Is the eighteenth century truly the Age of Satire?
Why not the 19th century?
Or the 20th century?
My own research focuses on the body, desire, and, more specifically, female cross-dressing. It’s hard to write about female cross-dressers of the eighteenth century and their representation in literature without running into various claims that such representations “reached a peak” in the eighteenth century or that the cross-dresser was “socially accepted” in the first half of the eighteenth century, only to become socially undesirable by the end of the century.

Such claims seem, at least to me, to construct a false history of the female cross-dresser and her role in British literature. To look at female cross-dressing only in eighteenth century literature is to ignore the role of cross-dressing in medieval and early modern England as well as its continuing role in nineteenth-century culture. Similarly, to look at female cross-dressing only in an English context or even an English-speaking context is to risk making claims about this phenomenon that are incomplete. Female cross-dressers were not limited to an English context, yet most scholars would find it difficult to find a way of writing about these representations in other cultures unless they were in a Comparative Literature program.

To bring up the issue of Comparative Literature means also having to consider literary studies in different languages. Literary studies in other language—Spanish or French or German, for example—may have other kinds of chronological divisions in their time periods. Periodicity is, after all, tied to certain time periods that have a distinctive relationship to the history of the country that they represent.

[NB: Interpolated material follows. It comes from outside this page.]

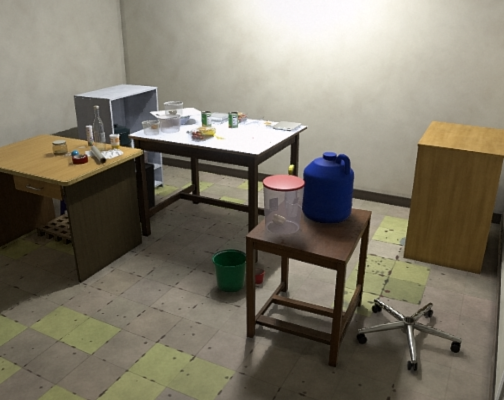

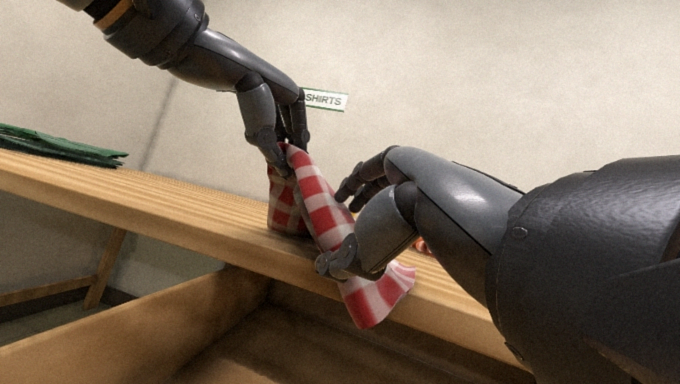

I don’t mean to sound as if I’m only throwing up roadblocks here. I love what I do and what I study; I love being an eighteenth-centuryist. I enjoy going to ASECS, learning about the eighteenth century, and spreading my love of it to everyone I know. At the same time, I try not to forget the limitations of my methods and thinking. It’s important for our students to know that no time period is homogenous and that our world is never just progressing forward; sometimes we’re marching backwards. The linear progression of history and creative output is an organizing fantasy, one that may need to be rethought as the modern university changes and one that we cannot, should not ignore in our own research.